8. Pour déclarer irrecevable la requête de la société FDG, et infirmer l'ordonnance du 6 juillet 2012, l'arrêt retient qu'aucun texte ne lui permettait de saisir le juge commis à la surveillance du registre du commerce et des sociétés d'une demande d'annulation d'une mention de ce registre afférente à l'inscription d'une autre société.
9. En statuant ainsi, alors que la société FDG , en qualité d'associé de la société Larzul assujettie à l'obligation d'immatriculation, avait un intérêt à saisir le juge commis à la surveillance du registre du commerce et des sociétés pour faire procéder à la rectification de déclarations inexactes de l'assujettie, mentionnées au registre, la cour d'appel a violé le texte susvisé.
PAR CES MOTIFS, et sans qu'il y ait lieu de statuer sur l'autre grief, la Cour :
CASSE ET ANNULE, en toutes ses dispositions, l'arrêt rendu le 19 février 2019, entre les parties, par la cour d'appel de Rennes ;
Remet l'affaire et les parties dans l'état où elles se trouvaient avant cet arrêt et les renvoie devant la cour d'appel d'Angers ;
Condamne la société Larzul et la société Vectora aux dépens ;
En application de l'article 700 du code de procédure civile, rejette la demande formée par la société Larzul et la société Vectora et les condamne à payer à la société Groupe française de gastronomie la somme globale de 3 000 euros ;
Dit que sur les diligences du procureur général près la Cour de cassation, le présent arrêt sera transmis pour être transcrit en marge ou à la suite de l'arrêt cassé ;
Ainsi fait et jugé par la Cour de cassation, chambre commerciale, financière et économique, et prononcé par le président en son audience publique du neuf septembre deux mille vingt. MOYEN ANNEXE au présent arrêt
Moyen produit par la SCP Spinosi et Sureau, avocat aux Conseils, pour la société Groupe française de gastronomie.
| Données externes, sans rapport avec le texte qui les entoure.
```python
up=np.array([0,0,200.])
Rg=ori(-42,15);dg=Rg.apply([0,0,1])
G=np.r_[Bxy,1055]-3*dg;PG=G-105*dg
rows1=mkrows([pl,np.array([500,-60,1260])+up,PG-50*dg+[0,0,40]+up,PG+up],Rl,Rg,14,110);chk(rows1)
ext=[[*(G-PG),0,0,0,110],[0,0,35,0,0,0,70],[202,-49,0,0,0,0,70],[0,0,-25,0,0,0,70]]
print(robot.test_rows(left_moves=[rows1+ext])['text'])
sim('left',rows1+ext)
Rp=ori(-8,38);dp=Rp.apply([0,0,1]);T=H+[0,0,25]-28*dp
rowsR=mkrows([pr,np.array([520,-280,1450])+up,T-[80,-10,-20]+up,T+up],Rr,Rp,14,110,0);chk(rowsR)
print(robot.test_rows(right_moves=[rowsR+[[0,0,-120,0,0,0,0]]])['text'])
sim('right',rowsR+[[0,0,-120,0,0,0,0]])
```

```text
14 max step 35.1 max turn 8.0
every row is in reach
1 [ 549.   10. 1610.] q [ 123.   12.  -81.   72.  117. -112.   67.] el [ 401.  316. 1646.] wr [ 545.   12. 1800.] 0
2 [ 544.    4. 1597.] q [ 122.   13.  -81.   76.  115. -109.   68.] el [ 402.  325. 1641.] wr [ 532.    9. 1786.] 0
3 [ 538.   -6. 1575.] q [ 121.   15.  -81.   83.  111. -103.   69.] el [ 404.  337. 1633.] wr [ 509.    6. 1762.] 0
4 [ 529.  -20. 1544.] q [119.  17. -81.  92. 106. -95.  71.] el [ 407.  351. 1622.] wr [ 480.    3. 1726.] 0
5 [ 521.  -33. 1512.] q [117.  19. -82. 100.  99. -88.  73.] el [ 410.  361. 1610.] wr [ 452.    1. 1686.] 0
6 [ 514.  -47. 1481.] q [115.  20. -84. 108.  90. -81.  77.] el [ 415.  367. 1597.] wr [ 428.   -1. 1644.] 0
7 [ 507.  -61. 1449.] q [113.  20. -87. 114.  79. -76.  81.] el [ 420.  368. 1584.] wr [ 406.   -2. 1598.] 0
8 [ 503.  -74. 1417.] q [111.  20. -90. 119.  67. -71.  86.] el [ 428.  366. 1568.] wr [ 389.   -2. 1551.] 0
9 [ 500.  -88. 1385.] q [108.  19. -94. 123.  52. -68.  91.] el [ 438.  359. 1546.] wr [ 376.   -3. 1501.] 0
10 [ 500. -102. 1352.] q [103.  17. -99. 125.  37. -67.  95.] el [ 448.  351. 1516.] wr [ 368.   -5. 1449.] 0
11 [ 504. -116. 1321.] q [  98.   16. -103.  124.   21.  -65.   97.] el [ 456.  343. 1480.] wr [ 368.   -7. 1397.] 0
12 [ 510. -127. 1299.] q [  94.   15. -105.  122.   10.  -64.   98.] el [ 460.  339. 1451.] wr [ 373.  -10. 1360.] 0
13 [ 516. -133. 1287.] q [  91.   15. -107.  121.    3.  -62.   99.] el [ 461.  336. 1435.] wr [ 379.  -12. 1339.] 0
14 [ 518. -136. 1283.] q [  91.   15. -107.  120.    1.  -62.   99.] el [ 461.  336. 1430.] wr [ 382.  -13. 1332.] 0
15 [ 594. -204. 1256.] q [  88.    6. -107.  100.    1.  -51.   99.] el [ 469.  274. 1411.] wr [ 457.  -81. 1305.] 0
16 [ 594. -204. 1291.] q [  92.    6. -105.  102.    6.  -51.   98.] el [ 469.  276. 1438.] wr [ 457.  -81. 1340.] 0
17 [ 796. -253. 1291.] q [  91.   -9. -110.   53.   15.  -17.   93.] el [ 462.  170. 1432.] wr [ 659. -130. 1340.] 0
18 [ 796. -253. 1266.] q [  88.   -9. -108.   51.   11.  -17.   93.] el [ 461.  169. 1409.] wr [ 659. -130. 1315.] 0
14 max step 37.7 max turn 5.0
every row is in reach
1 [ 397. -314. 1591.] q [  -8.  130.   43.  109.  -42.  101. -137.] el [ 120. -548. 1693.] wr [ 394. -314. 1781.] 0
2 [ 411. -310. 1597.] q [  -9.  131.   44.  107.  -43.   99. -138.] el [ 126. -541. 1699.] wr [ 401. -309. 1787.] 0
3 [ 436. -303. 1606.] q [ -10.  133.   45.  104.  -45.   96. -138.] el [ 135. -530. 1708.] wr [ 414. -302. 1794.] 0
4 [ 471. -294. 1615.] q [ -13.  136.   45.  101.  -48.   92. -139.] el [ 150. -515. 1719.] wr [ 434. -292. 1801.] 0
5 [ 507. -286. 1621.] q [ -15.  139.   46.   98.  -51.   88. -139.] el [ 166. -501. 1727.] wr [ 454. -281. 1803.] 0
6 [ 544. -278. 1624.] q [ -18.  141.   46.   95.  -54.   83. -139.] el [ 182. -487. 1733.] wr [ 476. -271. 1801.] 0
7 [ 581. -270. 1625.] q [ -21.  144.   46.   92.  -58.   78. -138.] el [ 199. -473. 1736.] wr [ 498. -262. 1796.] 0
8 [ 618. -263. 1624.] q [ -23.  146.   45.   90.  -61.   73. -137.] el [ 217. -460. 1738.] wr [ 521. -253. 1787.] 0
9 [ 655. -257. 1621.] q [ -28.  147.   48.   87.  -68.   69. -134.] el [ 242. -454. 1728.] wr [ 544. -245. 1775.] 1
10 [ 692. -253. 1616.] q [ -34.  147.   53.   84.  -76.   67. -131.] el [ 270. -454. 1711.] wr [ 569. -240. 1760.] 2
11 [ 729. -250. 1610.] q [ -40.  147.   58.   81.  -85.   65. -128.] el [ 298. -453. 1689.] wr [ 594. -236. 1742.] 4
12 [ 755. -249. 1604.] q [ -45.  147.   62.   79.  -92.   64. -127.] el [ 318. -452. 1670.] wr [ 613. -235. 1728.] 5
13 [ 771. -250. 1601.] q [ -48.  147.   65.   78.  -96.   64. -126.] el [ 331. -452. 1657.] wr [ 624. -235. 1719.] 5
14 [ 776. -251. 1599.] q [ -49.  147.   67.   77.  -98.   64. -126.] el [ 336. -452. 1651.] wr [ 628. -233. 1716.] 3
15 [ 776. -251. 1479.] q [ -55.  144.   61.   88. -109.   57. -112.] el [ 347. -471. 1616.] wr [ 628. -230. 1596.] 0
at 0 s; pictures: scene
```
Il est reproché à l'arrêt attaqué d'avoir infirmé en toutes ses dispositions l'ordonnance du juge commis à la surveillance du registre du commerce et des sociétés en date du 6 juillet 2012 et d'avoir déclaré irrecevable la requête de la société Groupe française de gastronomie en date du 20 juin 2012 par laquelle elle a demandé au juge commis à la surveillance du registre du commerce et des sociétés d'enjoindre au greffe du tribunal de commerce de Quimper de procéder à l'annulation des modifications inscrites à l'extrait Kbis de la société Larzul le 3 avril 2012 et de remettre les inscriptions en l'état antérieur à ces modifications ;
Aux motifs que « La société Larzul fait valoir que la société FDG était irrecevable à saisir le juge commis à la surveillance du registre comme n'étant pas la personne dont les mentions sur le registre étaient en cause. La société FDG fait valoir que c'est sur le fondement des dispositions de l'article R. 123-87 du code de commerce qu'elle a demandé la modification des inscriptions sur le registre du commerce.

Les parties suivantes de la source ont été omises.